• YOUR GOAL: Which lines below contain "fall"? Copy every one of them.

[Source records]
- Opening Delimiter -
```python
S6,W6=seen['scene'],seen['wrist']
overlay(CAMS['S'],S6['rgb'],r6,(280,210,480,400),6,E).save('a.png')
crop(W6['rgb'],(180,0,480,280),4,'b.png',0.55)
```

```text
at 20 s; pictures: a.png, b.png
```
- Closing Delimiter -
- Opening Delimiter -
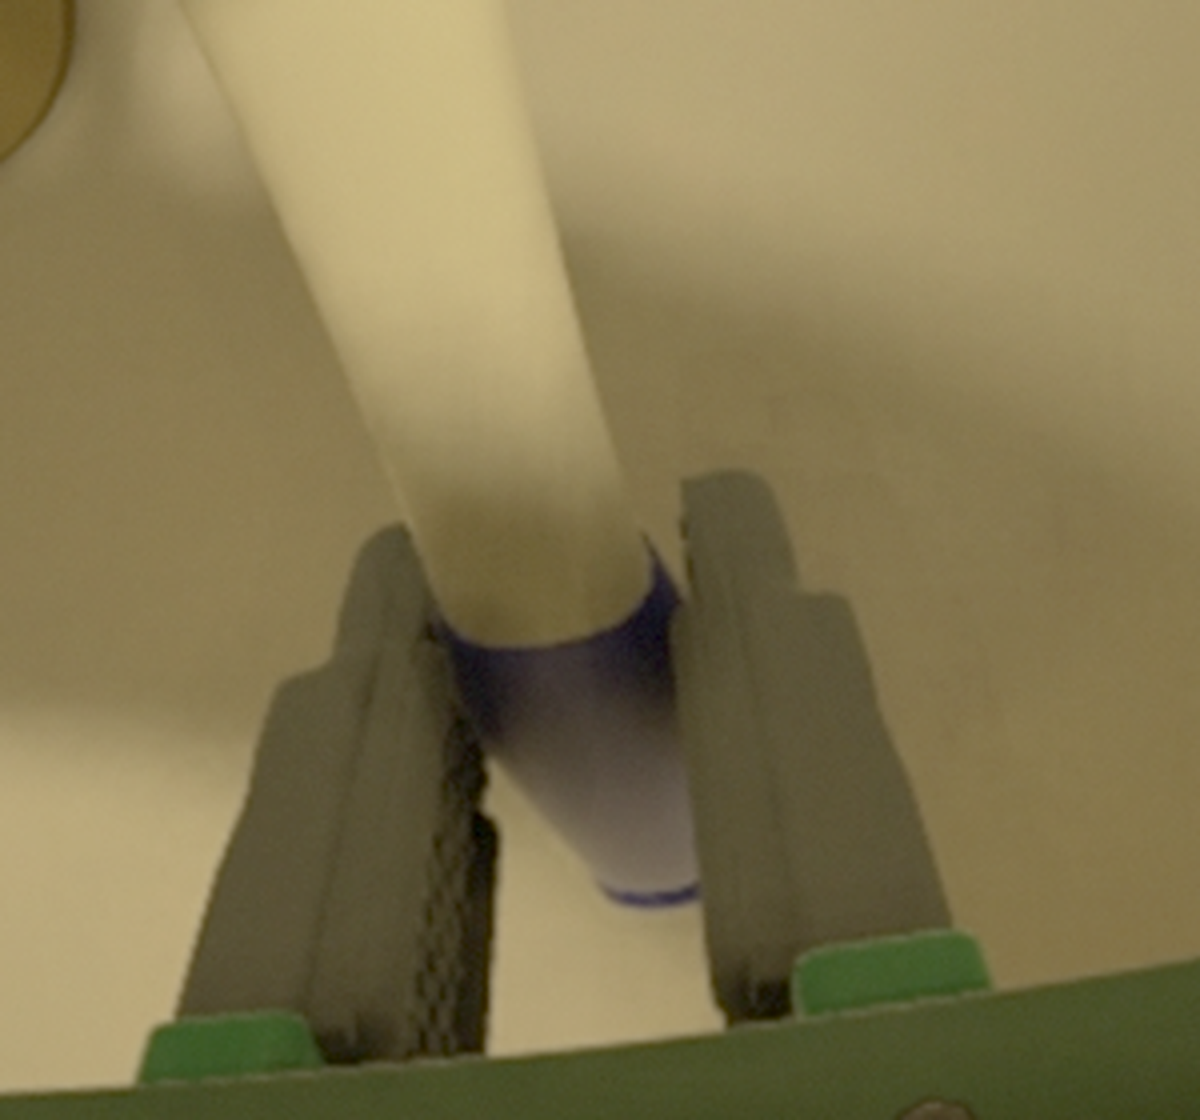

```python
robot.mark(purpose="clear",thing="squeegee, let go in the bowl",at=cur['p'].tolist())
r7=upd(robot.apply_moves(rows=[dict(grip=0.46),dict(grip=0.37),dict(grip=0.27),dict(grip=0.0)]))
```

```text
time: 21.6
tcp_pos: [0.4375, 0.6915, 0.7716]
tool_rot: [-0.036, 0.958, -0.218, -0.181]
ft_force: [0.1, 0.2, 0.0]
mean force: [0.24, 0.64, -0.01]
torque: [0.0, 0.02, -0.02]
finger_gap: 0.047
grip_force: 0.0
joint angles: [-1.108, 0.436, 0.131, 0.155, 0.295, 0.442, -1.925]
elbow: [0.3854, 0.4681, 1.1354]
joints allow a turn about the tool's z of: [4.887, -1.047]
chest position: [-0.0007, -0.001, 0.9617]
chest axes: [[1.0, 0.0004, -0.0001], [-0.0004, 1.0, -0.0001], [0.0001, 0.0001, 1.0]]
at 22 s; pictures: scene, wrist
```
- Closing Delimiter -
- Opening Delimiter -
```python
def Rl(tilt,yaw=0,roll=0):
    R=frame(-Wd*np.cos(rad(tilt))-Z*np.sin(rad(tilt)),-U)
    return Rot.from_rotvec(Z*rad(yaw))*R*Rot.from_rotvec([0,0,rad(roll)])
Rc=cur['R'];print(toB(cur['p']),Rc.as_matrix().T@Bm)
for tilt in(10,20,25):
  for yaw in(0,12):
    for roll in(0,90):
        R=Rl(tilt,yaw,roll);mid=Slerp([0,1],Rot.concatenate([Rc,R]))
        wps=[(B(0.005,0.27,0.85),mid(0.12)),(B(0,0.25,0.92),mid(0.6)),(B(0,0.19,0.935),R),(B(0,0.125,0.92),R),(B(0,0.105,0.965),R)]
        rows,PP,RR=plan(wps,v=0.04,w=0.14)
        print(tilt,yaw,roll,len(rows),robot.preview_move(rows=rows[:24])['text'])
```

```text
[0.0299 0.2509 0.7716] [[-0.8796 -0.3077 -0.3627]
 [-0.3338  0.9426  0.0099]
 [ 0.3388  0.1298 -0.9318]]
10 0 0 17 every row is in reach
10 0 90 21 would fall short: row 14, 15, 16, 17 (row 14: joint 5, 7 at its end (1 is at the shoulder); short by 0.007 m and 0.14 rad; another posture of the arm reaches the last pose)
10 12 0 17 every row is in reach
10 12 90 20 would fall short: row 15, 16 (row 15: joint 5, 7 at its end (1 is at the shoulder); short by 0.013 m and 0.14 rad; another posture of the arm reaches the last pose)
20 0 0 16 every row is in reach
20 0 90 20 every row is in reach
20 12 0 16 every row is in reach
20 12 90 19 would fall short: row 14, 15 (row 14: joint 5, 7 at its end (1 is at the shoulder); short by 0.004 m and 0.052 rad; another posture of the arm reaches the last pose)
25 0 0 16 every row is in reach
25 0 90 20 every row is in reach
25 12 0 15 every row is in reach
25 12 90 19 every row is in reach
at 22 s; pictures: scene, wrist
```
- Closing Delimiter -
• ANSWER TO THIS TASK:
10 0 90 21 would fall short: row 14, 15, 16, 17 (row 14: joint 5, 7 at its end (1 is at the shoulder); short by 0.007 m and 0.14 rad; another posture of the arm reaches the last pose)
10 12 90 20 would fall short: row 15, 16 (row 15: joint 5, 7 at its end (1 is at the shoulder); short by 0.013 m and 0.14 rad; another posture of the arm reaches the last pose)
20 12 90 19 would fall short: row 14, 15 (row 14: joint 5, 7 at its end (1 is at the shoulder); short by 0.004 m and 0.052 rad; another posture of the arm reaches the last pose)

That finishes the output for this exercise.